The cooked dish served with a side of sautéed yellow squash

(To view this recipe, click on the blue title of the blog post above*)

Mediterranean Fish en Papillote

  • Prep time:
  • Cook time:
  • Total time:
  • Yield: 2
  • Difficulty: easy
  • Recipe type: Entree

Ingredients:

  • Aluminum foil or parchment paper
  • 2 tilapia filets
  • 1 Tablespoon of butter
  • 1 Tablespoon of extra virgin olive oil
  • Salt & black pepper
  • 8 cherry tomatoes, halved
  • 8 artichokes hearts marinating in olive oil
  • Fresh basil
  • Fresh mint
  • 1 garlic clove, minced
  • 2 Teaspoons dry white wine

Directions:

  1. Preheat the oven to 400 degrees. Lay out 2 large pieces of aluminum foil or parchment paper (each approximately 12 inches by 14 inches in size).

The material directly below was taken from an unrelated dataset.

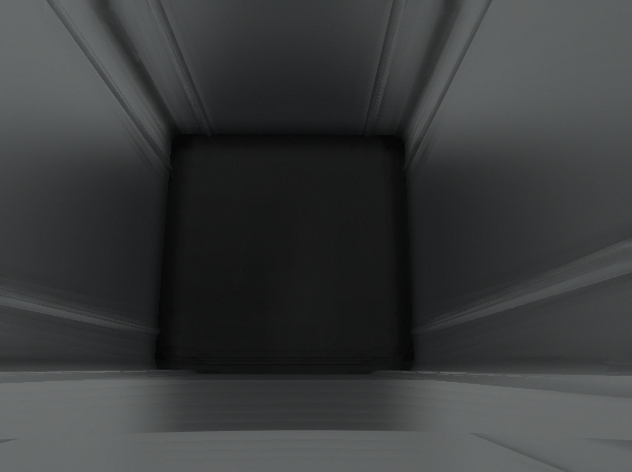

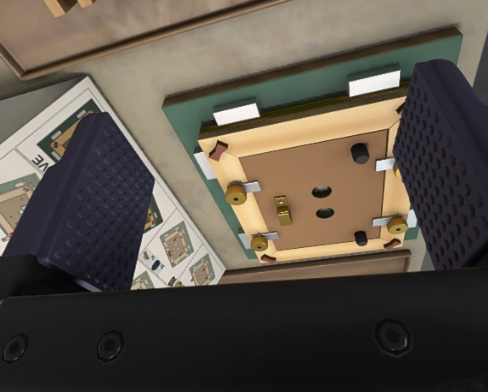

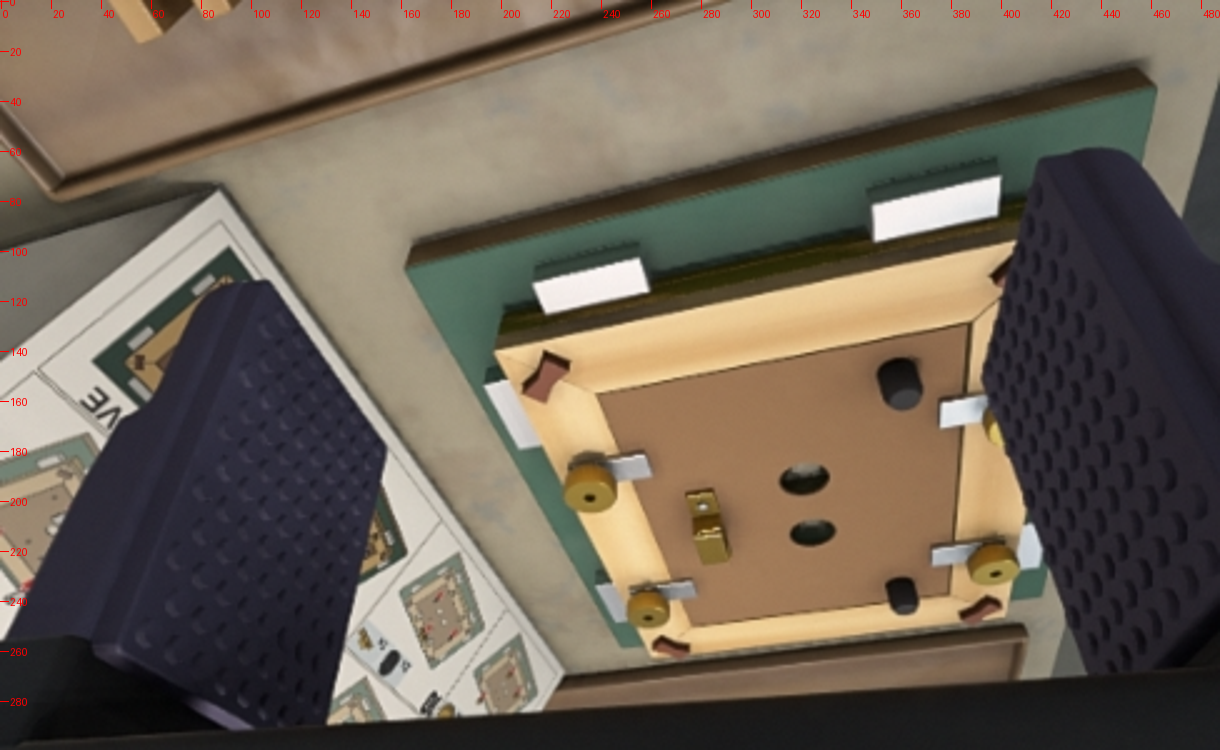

Place the tilapia filets on the right hand side of each foil sheet. Place ½ tablespoon of butter on each filet, drizzle each filet with ½ teaspoon of oil and season with a pinch of salt and pepper. Lay the cherry tomatoes, artichokes hearts and fresh herbs on top of the seasoned fish, along with the minced garlic. Drizzle 1 teaspoon of white wine over each fish filet as well.
  2. Fold over the parchment paper/foil over the fish filet and crinkle the edges together to seal the fish into its individual packet. (The packets will end up looking like a half-moon shape, resembling a calzone).
  3. Place the packets of fish on a baking sheet and bake in the preheated oven for 20 minutes. Open each packet carefully and serve directly from the oven.